I raised my eyebrow. Perfect? My coworker had been in a few times so far, adding to and fidgeting with the many decorations she was adorning me with. Becoming her little human Christmas was my payback for utterly ignoring the arrival of this not-so-festive of days.
She handed me her phone, already in selfie mode, and I cautiously took a look.
It was as I feared. Glitter and green and red and gold everywhere.
Grinning from ear to ear, she left my classroom humming "We Wish You a Merry Christmas."
Much like last year, I'd attempted a Grinch-like approach to these holidays. Grumbling about commercialism and refusing to decorate anything. I'd already been asked many times why I didn't like Christmas.

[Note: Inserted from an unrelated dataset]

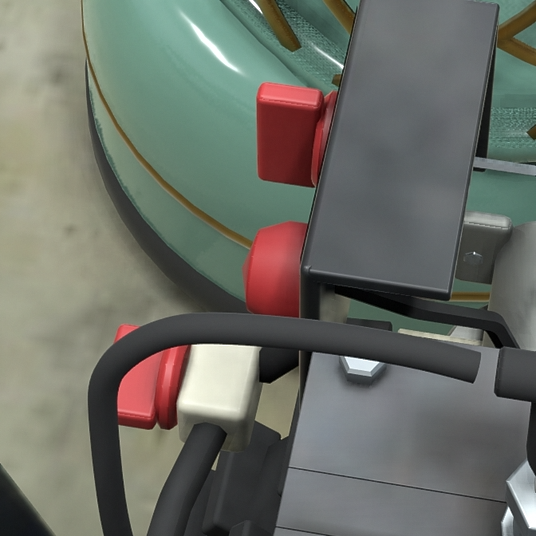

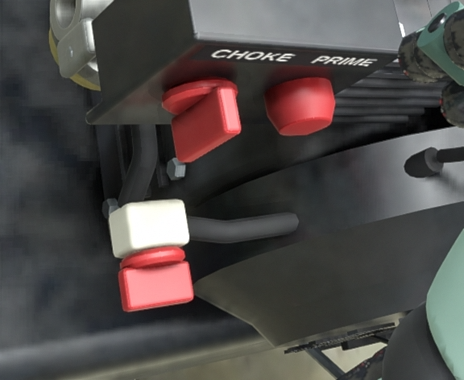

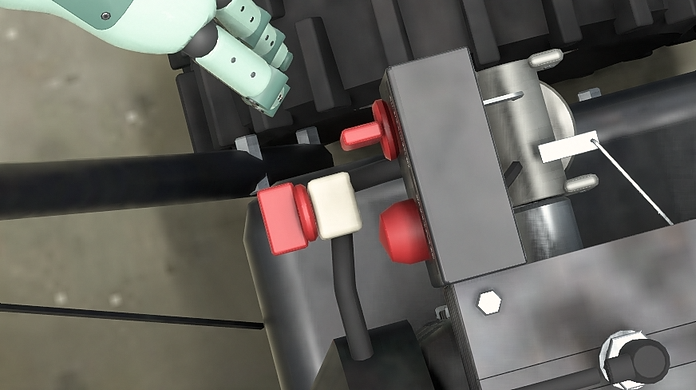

"It's just not the same living overseas," I'd reply, hoping my vague answer would satisfy them. Often it did, but it didn't stop anyone from wanting the foreigner to pump out some Christmas spirit anyway.
Despite it being a largely atheist country, the novelty of a western Christmas caught on quick in China as December neared. Santas popped up on sales windows, and kids giggled about what presents they wanted.
It was enough to make me crazy.
Yes, I was the same ol' holiday grump, but with one notable exception: I refused to fall into the same sadness I had last year.
I'm sure we can all remember my yuletide bitching — the sulking and moping about Christmas. But the holiday slump I sank into taught me a lesson about myself and about my new circumstances: I needed to learn quick how to adapt and make these holidays my own.
Half the reason behind my seasonal grumpiness was missing all those things "we always did." Mostly, I just miss the hell out of my family.
So last year, I pouted and wallowed alone. Not again. This time, I would surround myself with people and lighthearted distraction.
I hadn't created new traditions, per se, but I'd found my own joy in a holiday season overseas. I stayed busy and smiled and marched around with glitter-coated ta-tas. When my thoughts went to my family, they were bright — they came from a mind that was happy and healthy, surrounded by love.
Back at school, the ornaments hanging from my many ear piercings clanged as I turned to welcome my last student.
"Hello, Claire!" I said with a silly grin. Giggles erupted from her and from all my other 6- and 7-year-olds. Playing dumb, I asked them what was so funny. Hardly able to contain themselves, they all pointed to the decorations.
"Oh, don't you know? I'm the school's Christmas tree!" I said, bouncing up and posing like a tree. Shrieks of laughter. I smiled back.
Just as I'd adjusted to so much else in my new expat life, I'd finally — and successfully — adapted to holidays overseas. Still a Grinch, but one ready to bring happiness to her little Whoville-esque community.